You don’t need to consider tire radius since the power is calculated based on wheel force and speed.

## Raja

Why unit delay blocks are used instead of integration and differentiation blocks?

## Harshit

hi,

i came across a error where i couldn’t input the condition for the dynamic switches it says “undefined variable:u2”

## Sagar Patil

Hi,

Thanks for this articles. Can I do above calculation in the excel sheet. Could you please help me in doing above calculation. I have tried above calculation in the excel but getting much higher power.

Thank you

## CHANDRAPRAKASH PILLAI

Hi,

Could you please explain the logic you have used for the dynamic switches to segregate between the acceleration values and breaking values. I am getting the plot similar to what you have achieved, but the energy/km is 93 instead of 137.8wh/km.

## Veeru

is there any specific formula to determine drive cycle distance ? if yes please mention or attach reference.

## Anthony Stark

Easiest way is to integrate speed over time and you get the travelled distance. Last value will be the total cycle distance.

## Vedant Kulkarni

If we calculate total power by reverse calculation of the total energy capacity using formula E = P total × t

Then we get P total = 6410 watts and then apply

P total = F total × V considering V = 12.91 then we get F total = 496.25 but this value is very less.

## Vedant Kulkarni

Please give the value of vehicle velocity which you considered in calculation of aero dynamic resistance force ,Or provide value total force on the vehicle used for calculation of energy capacity

## Anthony Stark

The velocity comes from the “From workspace” block, function of simulation time. It is the velocity setpoint of the WLTC drive cycle.

## Saurabh

Sir we are not use to scilab and Xcos. So are there any handwritten method for getting total energy value.For example I calculated the Power but now we need to integrate so what limits we must put. Please guide me for the same. Trying to figure it out from past few days. So please help regarding the same. Thank you.

## Mudit Verma

what are the limits of the integral in the accleration and braking energy calculation??

## Anthony Stark

The integration is discrete, not continuous. The 1/z blocks are not Integration blocks but Unit Delay blocks. To answer your question, there is no limit put on the integration.

## Samir darji

Thank you so much for your article, it is very useful for my study. But I need help to make Xcos block. In XCos block, I am confused in expression block. What is “ul^2”?

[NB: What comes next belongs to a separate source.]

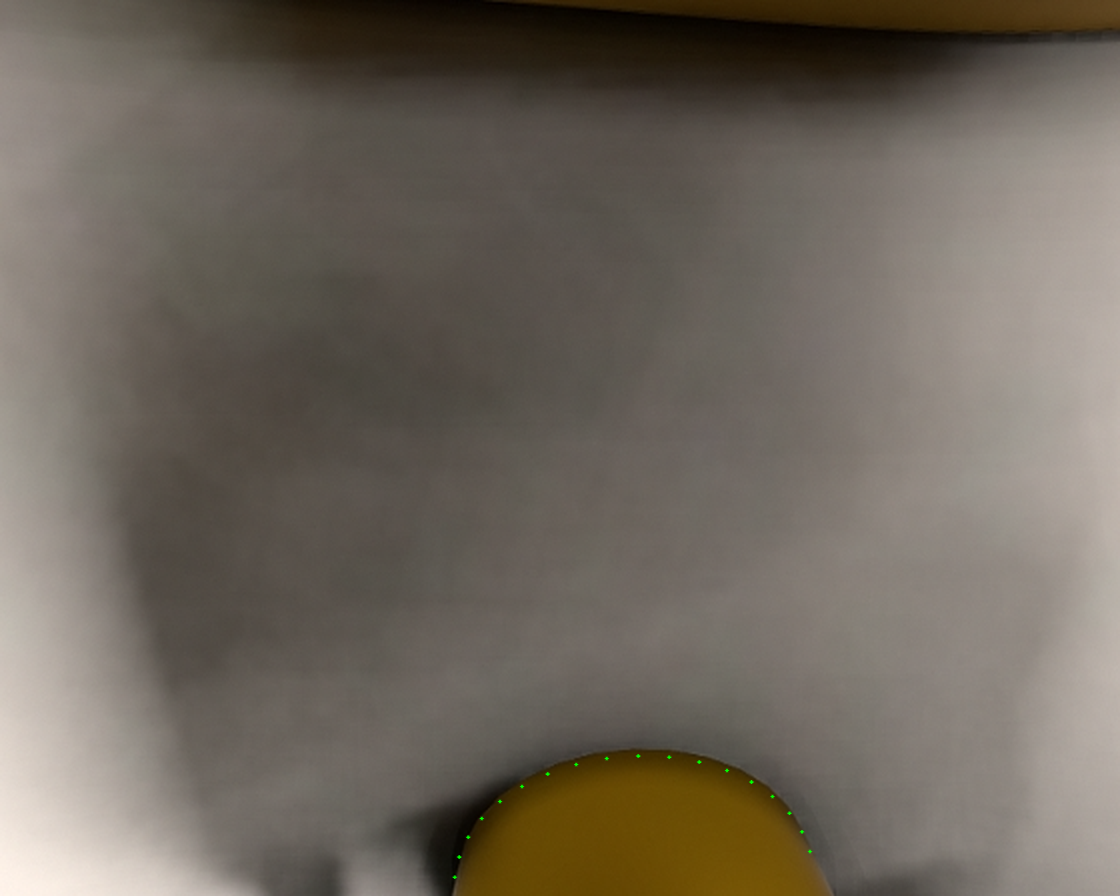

Please help as soon as possible

## Anthony Stark

Hi,

That is not “ul” but “u1” and is the input of block (vehicle speed).

## Georg

Hi!

Just tried to rebuild your work but I have to admit that I´m struggeling to load the WLTC data into a “variable” and then use it within the XCOS module.

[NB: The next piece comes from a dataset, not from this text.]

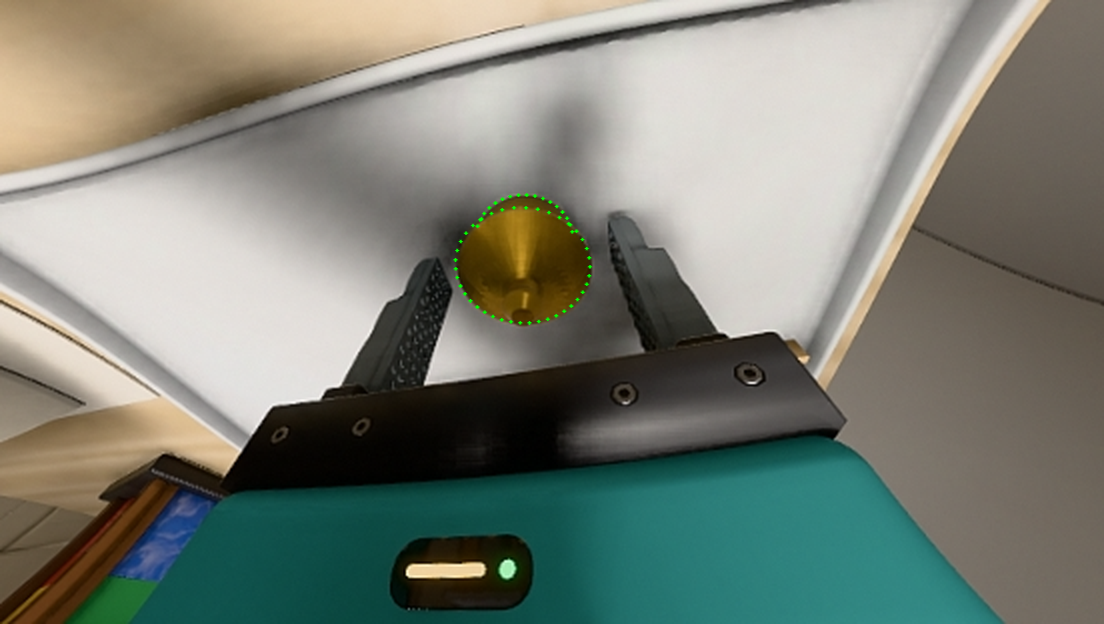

Please could you help me out and explain how you load the cycle data into scilab?

Many thanks in advance!

@Ernesto: The WLTC data can be found here:

http://www.unece.org/fileadmin/DAM/trans/doc/2012/wp29grpe/WLTP-DHC-12-07e.xls

## Anthony Stark

Hi Georg,

I’ve wrote a new article explaining how to import the data from the *.xls file:

https://x-engineer.org/graduate-engineering/programming-languages/scilab/how-to-import-xls-data-into-scilab-and-xcos/

Enjoy!

## Georg Heym

Hi Anthony,

thanks for the additional info!

With your method everything works just fine.

Meanwhile I used:

M = csvRead(‘Doc1.csv’)

V.time=(1:1801)’;

V.values=(M);

B = csvRead(‘Doc2.csv’)

D.time=(1:1801)’;

D.values=(B);

whre M is the speed and B the accelartion.

## Shane Smith

Is it possible to get the SciLab files for research purposes ? (MPhil. Applied Physics)

## Shrikant

What is procedure to calculate energy consumption for low power vehicles PWr<22?

## Ernesto Tur

Dear

Great job you’ve published, I am a student of Mechanical Engineering in Argentina.

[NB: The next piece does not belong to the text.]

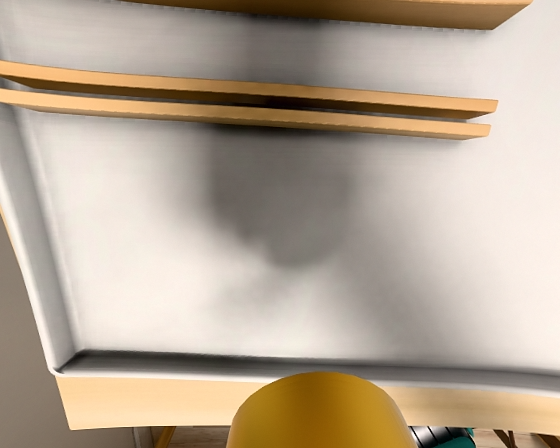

Would you be so kind as to give me the speed-time value of the WLTP, which you typed as WLTP.time WLTP.value ?

I have spent time looking for the information, but if you can provide it to me, it would help me a lot.

Kind regards

Erensto

## MM

hello,

this is really great & extensive article.

Is it possible to download the Xcos files?. Being a bigginer in X cos, i find it very difficult to do it quickly.